New Dietary Guidelines Caution Against Sugar For Babies And Toddlers

new dietary guidelines caution against sugar for babies and toddlers under 2The 2020-2025 Dietary Guidelines For Americans have been released, and the United States advisory panel recommends parents avoid any sugar in their child’s diet for the first two years of their life.

We continue to learn about sugar and its effects on our body, and now the U.S. Dietary Guidelines Advisory Committee has recommended that parents refrain from giving their children sugar in their first 1000 days. The recommendation is made not only to help better their long-term health, but to help shape healthier food choices and taste preferences.

The Committee is giving its nutritional recommendations to the United States Department of Health and Human Services, as well as the United States Department of Agriculture.
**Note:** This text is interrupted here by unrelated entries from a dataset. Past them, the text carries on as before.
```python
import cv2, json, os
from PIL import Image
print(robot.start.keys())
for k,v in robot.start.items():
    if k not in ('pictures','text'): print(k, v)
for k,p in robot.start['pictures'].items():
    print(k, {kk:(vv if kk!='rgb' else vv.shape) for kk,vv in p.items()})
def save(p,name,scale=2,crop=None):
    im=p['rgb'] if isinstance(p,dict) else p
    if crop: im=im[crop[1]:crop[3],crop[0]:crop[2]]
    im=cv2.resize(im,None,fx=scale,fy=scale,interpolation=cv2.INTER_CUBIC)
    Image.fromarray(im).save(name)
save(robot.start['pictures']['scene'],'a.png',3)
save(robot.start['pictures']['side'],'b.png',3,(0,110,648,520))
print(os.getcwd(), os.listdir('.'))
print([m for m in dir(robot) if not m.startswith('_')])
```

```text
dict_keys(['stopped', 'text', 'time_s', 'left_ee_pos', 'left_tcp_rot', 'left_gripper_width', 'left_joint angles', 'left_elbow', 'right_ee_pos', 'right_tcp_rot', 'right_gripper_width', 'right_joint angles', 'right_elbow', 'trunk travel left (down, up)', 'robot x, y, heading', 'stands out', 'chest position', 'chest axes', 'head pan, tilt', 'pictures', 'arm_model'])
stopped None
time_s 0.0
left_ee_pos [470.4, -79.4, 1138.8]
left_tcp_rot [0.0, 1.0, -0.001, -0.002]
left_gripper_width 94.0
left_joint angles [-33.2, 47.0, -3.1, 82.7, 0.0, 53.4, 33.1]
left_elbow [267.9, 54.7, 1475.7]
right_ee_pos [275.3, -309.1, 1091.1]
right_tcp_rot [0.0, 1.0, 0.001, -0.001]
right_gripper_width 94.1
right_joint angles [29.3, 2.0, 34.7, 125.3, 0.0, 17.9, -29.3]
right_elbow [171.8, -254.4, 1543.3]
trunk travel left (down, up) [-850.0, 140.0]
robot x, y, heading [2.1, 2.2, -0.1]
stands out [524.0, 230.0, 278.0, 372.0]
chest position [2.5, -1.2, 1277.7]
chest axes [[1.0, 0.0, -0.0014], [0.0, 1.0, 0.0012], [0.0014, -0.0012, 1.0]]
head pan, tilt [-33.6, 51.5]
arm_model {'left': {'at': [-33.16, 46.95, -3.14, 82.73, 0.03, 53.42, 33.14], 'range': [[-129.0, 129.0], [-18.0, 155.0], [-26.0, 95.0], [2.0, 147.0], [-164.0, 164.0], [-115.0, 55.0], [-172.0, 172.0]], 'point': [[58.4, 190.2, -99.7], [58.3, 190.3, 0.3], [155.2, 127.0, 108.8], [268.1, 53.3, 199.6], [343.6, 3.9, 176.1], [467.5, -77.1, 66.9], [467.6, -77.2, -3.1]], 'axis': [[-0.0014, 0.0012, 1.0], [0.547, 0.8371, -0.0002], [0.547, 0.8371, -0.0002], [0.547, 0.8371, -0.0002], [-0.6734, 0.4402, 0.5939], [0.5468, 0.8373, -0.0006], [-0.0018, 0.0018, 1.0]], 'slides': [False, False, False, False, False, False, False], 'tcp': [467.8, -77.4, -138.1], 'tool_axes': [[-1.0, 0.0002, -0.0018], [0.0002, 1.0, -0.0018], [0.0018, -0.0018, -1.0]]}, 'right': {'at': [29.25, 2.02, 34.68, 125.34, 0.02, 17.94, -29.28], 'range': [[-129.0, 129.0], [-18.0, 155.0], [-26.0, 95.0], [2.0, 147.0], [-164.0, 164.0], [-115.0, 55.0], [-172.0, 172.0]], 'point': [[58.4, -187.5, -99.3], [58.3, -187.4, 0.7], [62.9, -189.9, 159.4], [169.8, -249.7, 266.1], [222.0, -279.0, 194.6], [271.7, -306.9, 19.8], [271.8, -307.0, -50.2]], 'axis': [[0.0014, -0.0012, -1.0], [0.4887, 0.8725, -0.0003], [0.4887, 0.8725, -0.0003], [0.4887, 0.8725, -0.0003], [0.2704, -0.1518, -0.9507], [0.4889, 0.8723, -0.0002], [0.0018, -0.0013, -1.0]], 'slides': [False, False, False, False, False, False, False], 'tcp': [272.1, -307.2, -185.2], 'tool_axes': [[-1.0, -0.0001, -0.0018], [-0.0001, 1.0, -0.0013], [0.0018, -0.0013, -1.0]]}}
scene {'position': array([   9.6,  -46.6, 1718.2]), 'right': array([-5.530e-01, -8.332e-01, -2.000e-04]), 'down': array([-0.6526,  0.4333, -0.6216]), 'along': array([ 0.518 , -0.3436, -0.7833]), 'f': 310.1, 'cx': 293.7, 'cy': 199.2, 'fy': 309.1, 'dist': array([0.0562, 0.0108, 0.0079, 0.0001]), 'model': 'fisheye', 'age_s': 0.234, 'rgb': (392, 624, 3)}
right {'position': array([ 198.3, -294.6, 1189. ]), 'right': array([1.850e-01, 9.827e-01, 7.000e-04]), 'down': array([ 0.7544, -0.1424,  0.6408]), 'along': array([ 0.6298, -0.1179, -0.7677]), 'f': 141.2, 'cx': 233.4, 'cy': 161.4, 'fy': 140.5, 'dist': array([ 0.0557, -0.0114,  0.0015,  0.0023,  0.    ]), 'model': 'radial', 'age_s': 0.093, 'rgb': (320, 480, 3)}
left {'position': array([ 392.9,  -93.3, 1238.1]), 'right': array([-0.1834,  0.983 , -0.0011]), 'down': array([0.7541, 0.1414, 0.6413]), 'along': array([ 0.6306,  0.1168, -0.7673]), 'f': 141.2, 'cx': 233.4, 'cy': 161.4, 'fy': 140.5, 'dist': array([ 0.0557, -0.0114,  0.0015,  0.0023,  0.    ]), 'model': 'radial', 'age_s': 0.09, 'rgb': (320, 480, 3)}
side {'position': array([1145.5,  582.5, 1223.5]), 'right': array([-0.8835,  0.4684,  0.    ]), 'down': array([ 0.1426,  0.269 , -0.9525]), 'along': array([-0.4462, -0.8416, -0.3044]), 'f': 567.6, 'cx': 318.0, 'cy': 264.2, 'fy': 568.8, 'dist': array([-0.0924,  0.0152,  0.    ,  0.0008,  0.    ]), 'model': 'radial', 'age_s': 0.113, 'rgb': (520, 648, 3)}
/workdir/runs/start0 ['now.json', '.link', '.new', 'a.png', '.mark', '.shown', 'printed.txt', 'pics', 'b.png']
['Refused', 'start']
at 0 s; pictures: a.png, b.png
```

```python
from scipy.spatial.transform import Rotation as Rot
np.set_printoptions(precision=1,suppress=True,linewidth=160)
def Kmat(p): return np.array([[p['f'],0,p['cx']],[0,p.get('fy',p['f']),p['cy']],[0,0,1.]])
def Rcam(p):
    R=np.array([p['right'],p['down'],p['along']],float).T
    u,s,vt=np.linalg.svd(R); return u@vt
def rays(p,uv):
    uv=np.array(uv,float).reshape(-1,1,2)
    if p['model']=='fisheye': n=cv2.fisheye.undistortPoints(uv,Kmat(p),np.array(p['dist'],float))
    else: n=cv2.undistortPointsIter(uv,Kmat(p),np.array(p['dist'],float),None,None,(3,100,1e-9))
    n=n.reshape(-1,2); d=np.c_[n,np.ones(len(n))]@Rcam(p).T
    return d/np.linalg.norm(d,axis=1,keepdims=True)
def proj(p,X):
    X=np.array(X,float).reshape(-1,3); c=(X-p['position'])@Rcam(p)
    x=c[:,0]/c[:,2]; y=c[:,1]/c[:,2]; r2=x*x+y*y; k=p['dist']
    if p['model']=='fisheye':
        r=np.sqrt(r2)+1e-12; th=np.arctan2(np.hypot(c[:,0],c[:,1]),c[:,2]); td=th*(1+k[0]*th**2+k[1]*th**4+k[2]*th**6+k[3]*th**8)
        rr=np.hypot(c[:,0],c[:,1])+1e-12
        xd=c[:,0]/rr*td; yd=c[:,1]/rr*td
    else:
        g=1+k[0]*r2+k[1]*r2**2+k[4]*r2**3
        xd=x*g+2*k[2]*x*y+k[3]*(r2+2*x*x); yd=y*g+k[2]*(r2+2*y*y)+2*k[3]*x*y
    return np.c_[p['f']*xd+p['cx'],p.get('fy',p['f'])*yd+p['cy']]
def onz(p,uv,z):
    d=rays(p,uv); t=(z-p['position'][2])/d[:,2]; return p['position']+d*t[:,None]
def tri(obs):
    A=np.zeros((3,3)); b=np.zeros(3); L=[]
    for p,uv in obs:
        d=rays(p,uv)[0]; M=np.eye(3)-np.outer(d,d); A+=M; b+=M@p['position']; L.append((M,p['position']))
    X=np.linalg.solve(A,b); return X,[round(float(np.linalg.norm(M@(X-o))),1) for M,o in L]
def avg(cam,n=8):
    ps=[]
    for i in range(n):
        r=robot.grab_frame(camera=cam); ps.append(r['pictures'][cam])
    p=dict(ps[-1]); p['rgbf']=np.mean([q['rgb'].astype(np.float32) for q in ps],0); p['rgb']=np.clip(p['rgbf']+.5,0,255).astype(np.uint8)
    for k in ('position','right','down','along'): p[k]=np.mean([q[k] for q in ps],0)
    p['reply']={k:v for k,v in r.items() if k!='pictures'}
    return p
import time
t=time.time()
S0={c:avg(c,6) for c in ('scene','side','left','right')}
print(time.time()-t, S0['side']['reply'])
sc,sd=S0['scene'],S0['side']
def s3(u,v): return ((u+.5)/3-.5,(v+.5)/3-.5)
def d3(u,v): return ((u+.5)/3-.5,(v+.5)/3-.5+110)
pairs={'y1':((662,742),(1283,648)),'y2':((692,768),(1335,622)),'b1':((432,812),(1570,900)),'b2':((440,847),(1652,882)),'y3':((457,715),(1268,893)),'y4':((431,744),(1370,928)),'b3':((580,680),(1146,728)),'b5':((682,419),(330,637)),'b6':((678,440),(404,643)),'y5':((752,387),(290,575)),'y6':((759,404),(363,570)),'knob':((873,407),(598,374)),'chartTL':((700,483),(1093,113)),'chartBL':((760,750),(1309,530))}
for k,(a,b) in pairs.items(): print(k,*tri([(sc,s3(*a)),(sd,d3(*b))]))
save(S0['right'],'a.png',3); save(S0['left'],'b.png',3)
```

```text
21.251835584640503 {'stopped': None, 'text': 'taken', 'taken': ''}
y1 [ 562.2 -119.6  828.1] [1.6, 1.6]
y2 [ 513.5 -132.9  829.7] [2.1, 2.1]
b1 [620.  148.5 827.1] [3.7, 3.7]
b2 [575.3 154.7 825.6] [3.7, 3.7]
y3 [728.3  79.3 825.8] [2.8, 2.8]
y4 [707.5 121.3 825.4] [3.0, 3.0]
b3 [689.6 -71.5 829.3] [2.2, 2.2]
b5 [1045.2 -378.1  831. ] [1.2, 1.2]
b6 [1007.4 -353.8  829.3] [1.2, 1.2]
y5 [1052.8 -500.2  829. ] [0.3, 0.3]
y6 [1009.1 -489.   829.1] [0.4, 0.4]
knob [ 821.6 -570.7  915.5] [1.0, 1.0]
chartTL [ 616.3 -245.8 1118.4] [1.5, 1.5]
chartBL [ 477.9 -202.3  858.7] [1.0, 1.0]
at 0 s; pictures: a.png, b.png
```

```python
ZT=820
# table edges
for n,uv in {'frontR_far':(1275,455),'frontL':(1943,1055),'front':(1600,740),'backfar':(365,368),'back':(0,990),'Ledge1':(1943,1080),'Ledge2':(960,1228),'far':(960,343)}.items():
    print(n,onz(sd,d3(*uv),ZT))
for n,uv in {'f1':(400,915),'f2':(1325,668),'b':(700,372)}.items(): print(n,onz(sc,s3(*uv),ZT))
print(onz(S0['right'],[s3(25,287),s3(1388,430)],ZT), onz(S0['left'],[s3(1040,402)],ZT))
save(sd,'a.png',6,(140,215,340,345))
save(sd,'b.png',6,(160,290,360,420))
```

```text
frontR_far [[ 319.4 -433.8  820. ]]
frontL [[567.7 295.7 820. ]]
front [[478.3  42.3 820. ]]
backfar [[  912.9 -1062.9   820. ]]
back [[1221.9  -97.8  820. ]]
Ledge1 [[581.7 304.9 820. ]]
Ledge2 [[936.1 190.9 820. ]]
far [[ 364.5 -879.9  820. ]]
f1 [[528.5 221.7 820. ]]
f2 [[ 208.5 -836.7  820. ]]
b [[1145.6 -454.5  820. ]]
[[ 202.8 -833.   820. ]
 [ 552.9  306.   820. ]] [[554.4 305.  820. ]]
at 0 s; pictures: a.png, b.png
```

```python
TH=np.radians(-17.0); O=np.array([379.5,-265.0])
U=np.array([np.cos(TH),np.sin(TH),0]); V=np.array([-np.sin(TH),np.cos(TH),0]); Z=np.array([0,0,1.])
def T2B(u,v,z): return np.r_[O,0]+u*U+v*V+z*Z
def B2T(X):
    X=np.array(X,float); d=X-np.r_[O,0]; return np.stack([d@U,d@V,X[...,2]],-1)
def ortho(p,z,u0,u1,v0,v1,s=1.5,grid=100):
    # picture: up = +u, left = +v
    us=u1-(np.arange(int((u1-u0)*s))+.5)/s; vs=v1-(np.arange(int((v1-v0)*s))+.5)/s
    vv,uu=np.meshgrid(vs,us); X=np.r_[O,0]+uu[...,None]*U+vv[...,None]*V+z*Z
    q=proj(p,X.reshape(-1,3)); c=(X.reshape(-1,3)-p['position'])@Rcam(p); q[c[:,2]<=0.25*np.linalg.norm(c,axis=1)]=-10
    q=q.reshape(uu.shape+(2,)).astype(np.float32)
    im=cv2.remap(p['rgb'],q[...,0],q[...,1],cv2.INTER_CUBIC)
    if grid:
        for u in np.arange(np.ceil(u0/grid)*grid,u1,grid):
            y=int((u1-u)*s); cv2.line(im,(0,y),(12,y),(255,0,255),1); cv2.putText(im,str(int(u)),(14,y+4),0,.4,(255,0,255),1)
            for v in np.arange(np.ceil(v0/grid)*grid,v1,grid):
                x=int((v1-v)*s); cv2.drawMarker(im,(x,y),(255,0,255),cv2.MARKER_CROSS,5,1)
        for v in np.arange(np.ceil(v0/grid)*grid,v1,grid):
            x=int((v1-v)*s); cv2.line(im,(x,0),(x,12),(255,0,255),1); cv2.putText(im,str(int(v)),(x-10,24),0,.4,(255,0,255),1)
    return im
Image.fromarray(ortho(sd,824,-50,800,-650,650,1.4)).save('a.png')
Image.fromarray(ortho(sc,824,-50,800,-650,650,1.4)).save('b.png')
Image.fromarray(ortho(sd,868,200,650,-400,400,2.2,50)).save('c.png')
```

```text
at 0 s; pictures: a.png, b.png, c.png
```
For the first time ever, the 835 page report addressed recommendations for infants and toddlers up to 2-years-old and noted that sugar was simply not advisable for a child’s first two years.

Related: Study: U.S. Toddlers Eat Too Much Added Sugar

The report also recommends babies either drink breast milk or infant formula exclusively (none of that ‘rice in the bottle at 4-months stuff’) for their first six months.

The committee recommended that parents and caregivers offer foods and beverages that had no added sugar for their first two years, as the energy in those products may displace energy that nutrient-dense foods would offer, and could lead to nutritional deficiency.

The report detailed the five categories that 70% of added sugar comes from:

  • Sweetened beverages
  • Desserts and sweet snacks
  • Coffee and tea (with sugary additions)
  • Candy and sugars
  • Breakfast cereals and bars

In an interview with CNN, pediatrician Dr. Steven Abrams recommended that parents give little ones foods and drinks with natural sugars instead of foods like cookies, cereal bars or fruit juices. He said that while apples and oranges do contain sugar, they also give children fiber and add to their overall nutrition. He also shared that fruit juice, and particularly in your child’s first year of life, simply adds sugar without much nutrition and should always be avoided.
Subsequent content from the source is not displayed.